Realizing I could support myself entirely through skill and a laptop from
anywhere with decent internet.
Those moments build a deep sense of agency. You feel capable.
The Low Points
There were also rough patches.
Getting sick alone in a foreign country.
Losing a client unexpectedly and recalculating my runway at midnight.
Feeling socially exhausted from constantly meeting new people.
Working from a noisy apartment with construction outside while trying to
push a critical deployment.
It’s not all sunsets and laptops by the sea. In fact, I rarely worked by the sea.
Sand and electronics don’t mix well.
Would I Recommend It?
It depends entirely on your temperament.
If you’re adaptable, reasonably disciplined, and comfortable with uncertainty,
it can be incredible.
If you crave stability, consistent routine, and deep-rooted community, it
might feel disorienting.
Also, it’s important to separate two things: freelancing and traveling.
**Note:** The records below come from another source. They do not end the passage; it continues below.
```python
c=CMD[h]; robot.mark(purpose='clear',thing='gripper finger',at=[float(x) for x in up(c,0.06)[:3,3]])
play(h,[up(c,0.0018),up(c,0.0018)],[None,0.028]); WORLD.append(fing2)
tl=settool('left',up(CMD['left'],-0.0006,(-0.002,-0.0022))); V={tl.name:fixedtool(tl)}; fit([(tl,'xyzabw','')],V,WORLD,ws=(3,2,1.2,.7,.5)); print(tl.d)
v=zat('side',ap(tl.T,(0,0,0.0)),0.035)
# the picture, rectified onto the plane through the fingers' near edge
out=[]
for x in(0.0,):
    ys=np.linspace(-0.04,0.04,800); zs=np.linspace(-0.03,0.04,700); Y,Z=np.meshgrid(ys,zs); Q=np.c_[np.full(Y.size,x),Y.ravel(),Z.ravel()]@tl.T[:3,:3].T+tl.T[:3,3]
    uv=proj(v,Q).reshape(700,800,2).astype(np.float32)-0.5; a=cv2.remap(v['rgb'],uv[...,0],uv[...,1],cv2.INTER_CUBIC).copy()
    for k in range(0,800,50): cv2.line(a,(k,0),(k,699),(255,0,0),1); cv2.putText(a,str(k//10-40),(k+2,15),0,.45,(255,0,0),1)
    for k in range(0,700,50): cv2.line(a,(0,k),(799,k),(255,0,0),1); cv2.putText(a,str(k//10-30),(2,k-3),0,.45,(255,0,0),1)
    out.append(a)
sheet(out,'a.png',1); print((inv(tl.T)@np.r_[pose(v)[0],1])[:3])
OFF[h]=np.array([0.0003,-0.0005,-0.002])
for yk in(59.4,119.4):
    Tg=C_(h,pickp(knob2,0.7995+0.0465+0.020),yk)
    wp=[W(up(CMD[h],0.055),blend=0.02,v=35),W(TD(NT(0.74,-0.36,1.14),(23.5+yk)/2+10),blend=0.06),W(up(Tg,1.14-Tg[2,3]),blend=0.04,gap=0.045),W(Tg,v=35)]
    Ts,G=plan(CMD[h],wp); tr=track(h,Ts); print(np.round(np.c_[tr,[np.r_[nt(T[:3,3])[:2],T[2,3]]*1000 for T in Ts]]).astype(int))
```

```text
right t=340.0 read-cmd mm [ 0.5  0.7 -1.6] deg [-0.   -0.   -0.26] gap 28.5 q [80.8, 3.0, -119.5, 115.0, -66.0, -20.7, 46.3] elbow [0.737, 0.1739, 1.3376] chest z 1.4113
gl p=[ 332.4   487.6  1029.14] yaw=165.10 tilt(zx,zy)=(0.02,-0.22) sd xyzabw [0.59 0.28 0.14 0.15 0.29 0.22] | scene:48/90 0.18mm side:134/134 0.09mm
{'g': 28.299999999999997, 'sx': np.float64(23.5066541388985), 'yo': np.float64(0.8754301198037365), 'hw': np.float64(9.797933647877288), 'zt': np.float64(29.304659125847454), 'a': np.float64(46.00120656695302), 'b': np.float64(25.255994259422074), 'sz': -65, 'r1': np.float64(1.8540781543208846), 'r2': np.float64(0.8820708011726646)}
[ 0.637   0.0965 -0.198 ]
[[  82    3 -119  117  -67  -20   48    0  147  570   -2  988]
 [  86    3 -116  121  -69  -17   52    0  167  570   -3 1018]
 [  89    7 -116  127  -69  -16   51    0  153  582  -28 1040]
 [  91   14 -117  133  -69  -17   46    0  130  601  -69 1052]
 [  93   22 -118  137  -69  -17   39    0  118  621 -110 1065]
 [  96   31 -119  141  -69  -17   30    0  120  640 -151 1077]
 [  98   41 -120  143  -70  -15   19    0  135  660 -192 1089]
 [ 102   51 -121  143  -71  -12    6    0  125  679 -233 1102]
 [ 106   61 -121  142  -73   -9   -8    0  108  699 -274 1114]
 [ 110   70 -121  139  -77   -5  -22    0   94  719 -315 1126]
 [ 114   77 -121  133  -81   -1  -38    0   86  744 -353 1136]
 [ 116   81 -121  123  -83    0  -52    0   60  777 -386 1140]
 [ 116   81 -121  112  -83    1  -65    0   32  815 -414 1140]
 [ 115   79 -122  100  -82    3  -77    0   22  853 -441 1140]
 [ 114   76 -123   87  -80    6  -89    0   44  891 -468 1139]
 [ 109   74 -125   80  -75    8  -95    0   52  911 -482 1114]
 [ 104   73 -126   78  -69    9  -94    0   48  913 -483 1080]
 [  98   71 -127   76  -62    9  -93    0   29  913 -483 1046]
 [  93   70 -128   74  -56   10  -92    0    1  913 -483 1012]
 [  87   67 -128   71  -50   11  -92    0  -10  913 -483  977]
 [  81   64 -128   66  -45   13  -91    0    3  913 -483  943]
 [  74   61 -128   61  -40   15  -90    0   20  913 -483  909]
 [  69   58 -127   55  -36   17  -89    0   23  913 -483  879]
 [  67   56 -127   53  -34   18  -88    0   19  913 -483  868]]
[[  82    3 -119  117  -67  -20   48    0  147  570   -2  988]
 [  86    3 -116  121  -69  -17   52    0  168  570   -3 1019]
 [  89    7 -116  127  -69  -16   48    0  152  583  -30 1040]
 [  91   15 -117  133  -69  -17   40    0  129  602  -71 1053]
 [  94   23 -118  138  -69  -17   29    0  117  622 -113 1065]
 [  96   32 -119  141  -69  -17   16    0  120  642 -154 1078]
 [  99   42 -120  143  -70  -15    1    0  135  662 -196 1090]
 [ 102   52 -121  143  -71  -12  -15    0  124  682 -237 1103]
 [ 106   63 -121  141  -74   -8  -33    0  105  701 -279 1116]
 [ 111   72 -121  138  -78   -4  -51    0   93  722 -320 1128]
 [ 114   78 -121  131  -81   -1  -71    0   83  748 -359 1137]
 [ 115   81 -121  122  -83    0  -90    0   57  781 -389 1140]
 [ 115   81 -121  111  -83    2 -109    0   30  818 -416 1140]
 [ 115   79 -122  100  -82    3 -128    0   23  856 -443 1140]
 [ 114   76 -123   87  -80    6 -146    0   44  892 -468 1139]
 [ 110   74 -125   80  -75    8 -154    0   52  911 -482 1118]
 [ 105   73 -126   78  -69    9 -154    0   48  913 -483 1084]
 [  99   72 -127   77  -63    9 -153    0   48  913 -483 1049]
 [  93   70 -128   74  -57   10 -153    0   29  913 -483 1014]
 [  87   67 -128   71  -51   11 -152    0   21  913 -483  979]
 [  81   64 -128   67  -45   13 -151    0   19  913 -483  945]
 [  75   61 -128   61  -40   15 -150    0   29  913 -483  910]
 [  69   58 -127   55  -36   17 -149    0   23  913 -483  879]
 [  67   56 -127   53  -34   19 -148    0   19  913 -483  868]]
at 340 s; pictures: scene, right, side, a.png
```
Freelancing alone is unstable.
Traveling alone is destabilizing.
Combining them doubles the volatility.
If your freelance career is already stable, adding travel is much easier. If
you’re just starting freelancing and planning to travel simultaneously, that’s
a high-stress combo.
The Big Question
The real question isn’t whether it’s possible. It absolutely is.
The question is: what do you want your ordinary Tuesday to look like?
Because that’s most of life. Not the epic weekend trips. Not the Instagram
posts. Just a random Tuesday afternoon.
Do you want that Tuesday in a different city every few months? Or in a
familiar place where you know the barista’s name?
For a while, I wanted movement. It stretched me. It forced growth. It showed
me how little I needed and how capable I could be.
Eventually, I wanted roots.
Final Thoughts
Freelancing while traveling gave me perspective. It taught me discipline,
resilience, negotiation, and self-trust. It also taught me that freedom without
structure turns into chaos pretty quickly.
I don’t regret a second of it. Even the stressful parts were formative.
Would I live out of a suitcase forever? Probably not.
Would I do another extended stint abroad with remote work? Absolutely.
It’s not a magic life hack. It’s just a different trade-off structure. You trade
stability for flexibility. Routine for novelty. Long-term consistency for short-
term intensity.
For some seasons of life, that trade is exactly right.
If you’re considering it, my advice is simple: stabilize your income first, build
a cushion, test it for a few months instead of committing to a year, and be
honest with yourself about what you need emotionally — not just financially.
It can be one of the most liberating experiences you’ll ever have.
Just don’t confuse “location independent” with “problem free.”
You’re still you. You’re just somewhere else.